Friday, December 18, 2009

Habs Need Shots on Goal and Commitment Markov Back Saturday?

image“How can you score, if you don’t shoot?” – Bernie “Boom-Boom” Geoffrion

Thursday night’s loss by the Montreal Canadiens, to the Minnesota Wild, is clearly a disappointment as their losing streak mounts to five games.

It was another one of those games when the team showed up for two periods.

While first period was a mess for the Habs, the final forty minutes was a much better story.

The Canadiens managed to get a dozen shots, in each of the final periods, at Niklas Backstrom and 31 on the night along with 18 blocked shots, and 15 that missed the net.

Unfortunately a hot Backstrom, combined with a defense that can clear rebounds, spelled a loss.

For the first time in ten games, Montreal actually outshot their opponent.

Outside of the injury factor, the lack of shots on goal has been one of Montreal’s biggest problems in 2009-10.

Canadiens coach Jacques Martin addressed the situation last week after his team’s loss to the Pittsburgh Penguins.

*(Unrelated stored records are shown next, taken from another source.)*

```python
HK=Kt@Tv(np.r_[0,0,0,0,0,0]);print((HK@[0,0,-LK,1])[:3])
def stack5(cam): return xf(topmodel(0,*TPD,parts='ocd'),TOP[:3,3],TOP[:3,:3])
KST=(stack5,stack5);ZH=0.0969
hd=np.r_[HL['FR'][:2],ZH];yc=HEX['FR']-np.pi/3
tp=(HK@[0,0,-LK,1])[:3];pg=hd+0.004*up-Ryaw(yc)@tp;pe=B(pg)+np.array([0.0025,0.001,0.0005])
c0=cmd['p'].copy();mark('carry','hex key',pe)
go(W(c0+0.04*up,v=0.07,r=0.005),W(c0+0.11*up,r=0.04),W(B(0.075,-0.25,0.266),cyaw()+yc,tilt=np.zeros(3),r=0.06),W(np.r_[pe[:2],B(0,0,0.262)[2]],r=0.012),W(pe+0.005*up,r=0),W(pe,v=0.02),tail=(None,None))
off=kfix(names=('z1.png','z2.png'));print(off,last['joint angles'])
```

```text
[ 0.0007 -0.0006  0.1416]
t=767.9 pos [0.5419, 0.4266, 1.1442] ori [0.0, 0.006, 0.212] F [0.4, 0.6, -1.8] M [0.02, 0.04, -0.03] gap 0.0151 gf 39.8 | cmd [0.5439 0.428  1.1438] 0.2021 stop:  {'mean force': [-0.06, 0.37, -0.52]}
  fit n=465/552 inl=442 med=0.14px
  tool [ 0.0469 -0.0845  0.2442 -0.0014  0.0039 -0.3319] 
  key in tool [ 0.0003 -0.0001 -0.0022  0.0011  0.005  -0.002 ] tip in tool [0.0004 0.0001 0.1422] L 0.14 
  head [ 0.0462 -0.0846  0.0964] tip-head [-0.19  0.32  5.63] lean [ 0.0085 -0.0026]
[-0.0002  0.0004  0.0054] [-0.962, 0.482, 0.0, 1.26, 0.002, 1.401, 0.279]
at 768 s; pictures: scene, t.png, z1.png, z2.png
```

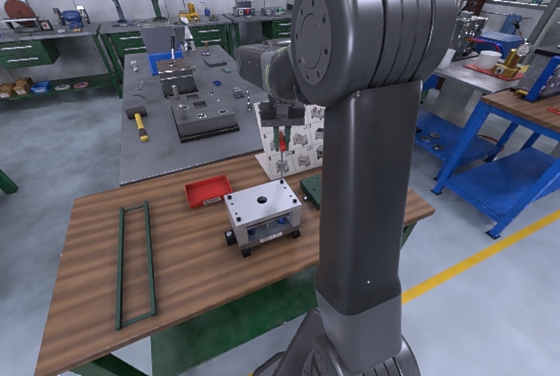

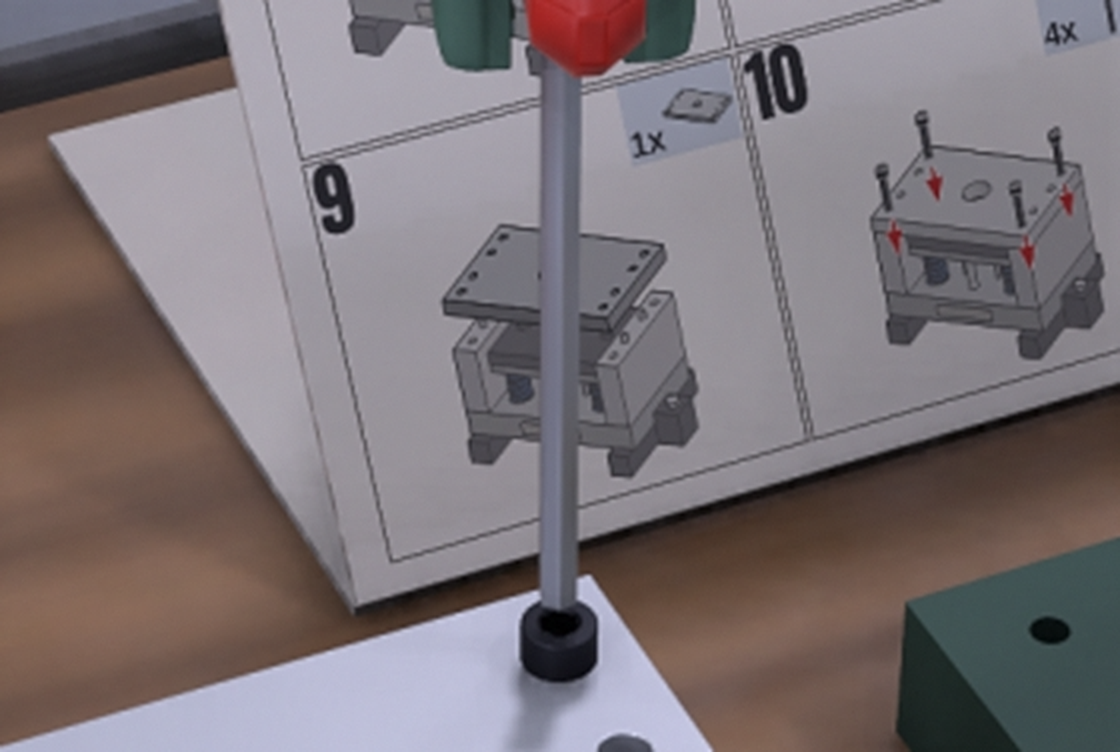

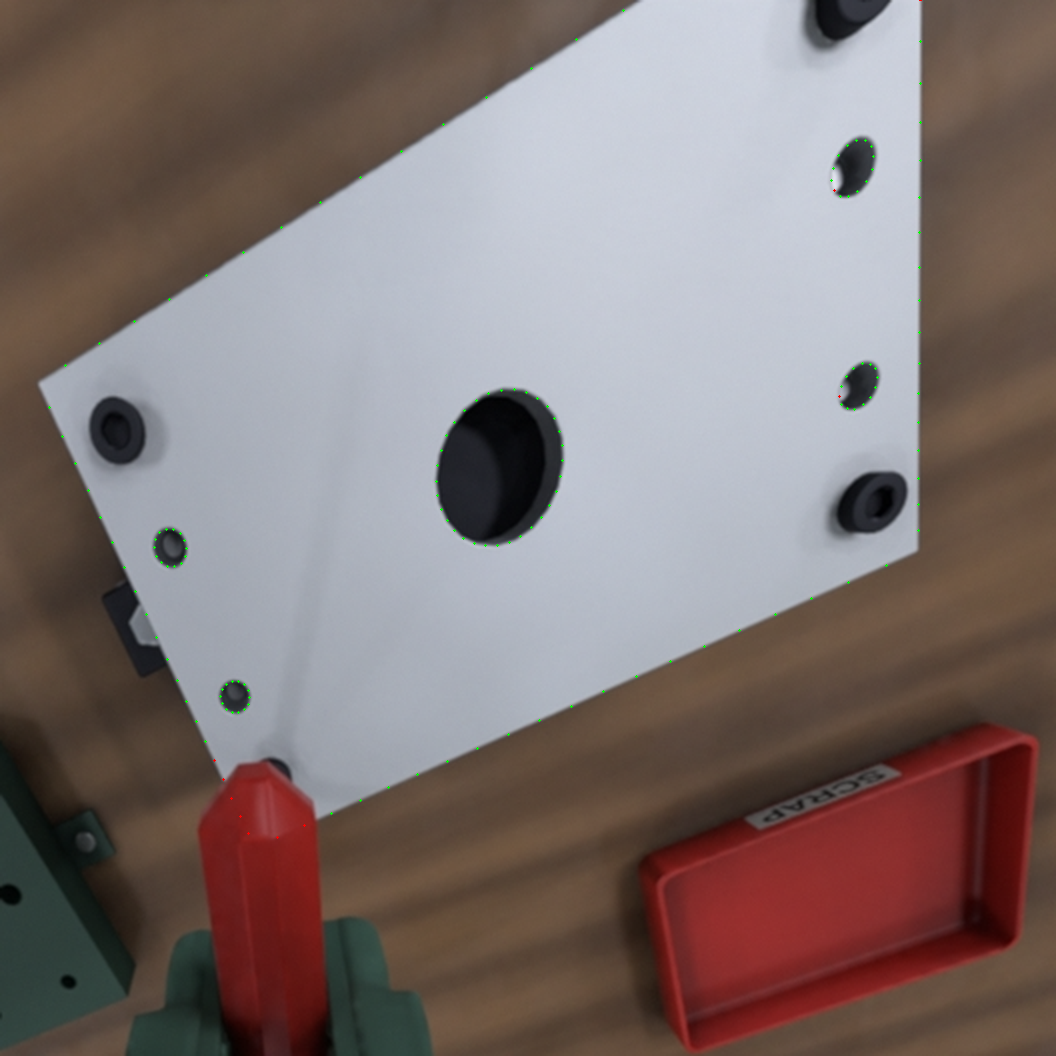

Martin noted that the Penguins find ways to get the puck to the net and that “If it’s good enough for the Stanley Cup Champions, then it’s good enough for the Montreal Canadiens.”

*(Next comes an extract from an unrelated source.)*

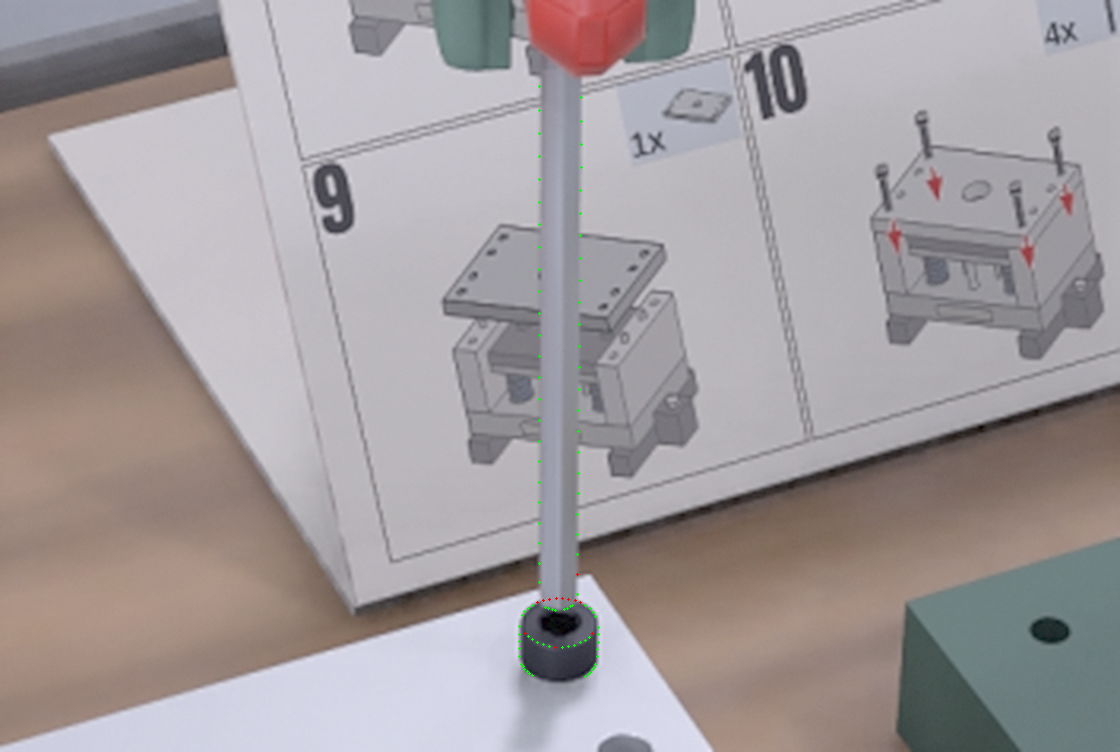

Montreal currently ranks 29th in the league in shots-per-game with 26.8. Conversely the injury depleted team is 9th in shots against at 31.1.

That’s just under a five shot differential. Five more opportunities for the opponent to score, not including misses or blocks.

Once you realize that 22 of the Canadiens’ 36 games this season have been one-goal games, that differential could make the difference to a team that is 9-9-2 in those situations.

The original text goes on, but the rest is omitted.